Les styles postmodernes et leurs enjeux
En réaction contre le modernisme, la postmodernité apparaît à la fin des années 1960, s’inscrivant dans une logique de relativisme et de diversité. Elle remet en question la recherche de vérité objective et universelle, poussant à une grande liberté dans la conception architecturale, où variantes stylistiques multiples, références historiques, matériaux inaccoutumés, couleurs vives, formes décomposées ou chaotiques, et hybridations stylistiques deviennent la norme.
Ce courant valorise la pluralité, l’ironie, le jeu, l’esprit jeune et la créativité débridée.

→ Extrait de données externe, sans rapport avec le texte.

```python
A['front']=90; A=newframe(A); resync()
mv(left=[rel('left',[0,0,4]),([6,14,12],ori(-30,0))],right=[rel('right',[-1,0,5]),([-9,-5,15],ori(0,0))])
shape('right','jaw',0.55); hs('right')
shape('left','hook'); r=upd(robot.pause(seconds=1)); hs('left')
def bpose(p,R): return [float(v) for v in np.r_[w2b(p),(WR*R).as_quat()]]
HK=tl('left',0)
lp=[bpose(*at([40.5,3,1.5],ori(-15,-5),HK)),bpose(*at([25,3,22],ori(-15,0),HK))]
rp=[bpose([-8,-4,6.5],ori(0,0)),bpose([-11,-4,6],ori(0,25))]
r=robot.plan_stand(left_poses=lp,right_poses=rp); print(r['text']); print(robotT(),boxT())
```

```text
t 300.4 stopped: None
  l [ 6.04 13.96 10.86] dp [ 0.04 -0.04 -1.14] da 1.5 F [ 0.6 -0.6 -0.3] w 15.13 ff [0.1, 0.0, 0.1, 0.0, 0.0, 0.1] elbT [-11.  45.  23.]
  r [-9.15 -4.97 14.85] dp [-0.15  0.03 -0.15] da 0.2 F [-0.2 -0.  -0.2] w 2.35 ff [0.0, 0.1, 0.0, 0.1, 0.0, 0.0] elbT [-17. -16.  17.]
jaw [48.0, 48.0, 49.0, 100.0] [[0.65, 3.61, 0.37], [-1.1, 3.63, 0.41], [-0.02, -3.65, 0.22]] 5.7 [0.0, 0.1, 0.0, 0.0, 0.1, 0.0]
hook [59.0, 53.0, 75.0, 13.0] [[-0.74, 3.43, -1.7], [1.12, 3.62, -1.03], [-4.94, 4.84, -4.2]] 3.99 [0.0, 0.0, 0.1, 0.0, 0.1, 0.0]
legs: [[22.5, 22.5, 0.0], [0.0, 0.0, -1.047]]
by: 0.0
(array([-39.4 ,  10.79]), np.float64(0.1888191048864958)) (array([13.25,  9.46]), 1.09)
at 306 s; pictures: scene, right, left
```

Il n’y a plus de règle ou de norme unique, mais une tendance à considérer que toute expression, toute interprétation, tout style peuvent coexister, mêlés parfois sans cohérence apparente.
Philosophiquement, le postmodernisme rejette l’idée même d’une vérité objective ou d’une beauté universelle. Tout est relatif : la beauté, la vérité, la moralité, et même la référence à un ordre ou à une hiérarchie. Il prône une décadence de la notion de critique, une acceptation de la diversité et une mise en question constante des certitudes.
Ce rapport à la vérité et à la morale va au-delà de l’architecture : en islam, cette posture est incompatible avec la foi en une vérité révélée, une seule et objective, qui dépasse les discours humains relatifs ou contextualisés. La conception islamique de la réalité, de la moralité et de la vérité repose sur la croyance en une seule vérité absolue, transcendante.
En architecture, ces principes relativistes conduisent à une explosion de formes, matériaux, références, couleurs, souvent assemblés de façon hétéroclite, dans un souci de diversité et de déstructuration. La priorité n’est plus la cohérence ou l’harmonie, mais l’expression de la variété, de la liberté et du chaos.
De cette façon, le postmodernisme encourage toute forme de subjectivité et renforce l’idée que la vérité, la beauté ou la morale ne peuvent être qu’un choix individuel ou collectif, inadmissibles à toute norme universelle – ce qui constitue un rejet total des postulats islamique de certitude objective, divine, et de tout code moral transcendante.
Conclusion : une rupture fondamentale
Finalement, l’architecture moderne et postmoderne ne sont que des véhicules pour la reproduction et la diffusion d’un ensemble de canons, quels qu’ils soient. Elles incarnent les expressions physiques de leur fidèle dogme, au service de légitimer des idées auxquelles elles se subordonnent. Ces styles n’ont pour but que d’être des cadres pour des modes de vie modernistes ou postmodernistes.
Selon diverses citations célèbres, l’architecture se définit comme l’expression de valeurs : « L’architecture reflète nos valeurs – notre manière de bâtir est le miroir de notre façon de vivre » (Norman Foster), « L’architecture n’est pas un but mais une manière de vivre, de travailler, de jouir et de créer. Elle est la boîte dans laquelle notre vie s’insère » (William Wurster), ou encore « L’architecture est la fleur visible de la culture d’une société » (Alan Balfour).
Il est évident que l’architecture islamique, qui reflète une philosophie et des valeurs islamiques profondes, demeure fondamentalement distincte de ces styles modernistes ou postmodernistes. Chercher un équilibre ou une harmonie entre eux s’avère impossible ; de même, tenter d’harmoniser l’esprit musulman, ses comportements et son cœur avec ces héritages architecturaux occidentaux serait vain. Les différences fondamentales entre ces visions sont insurmontables.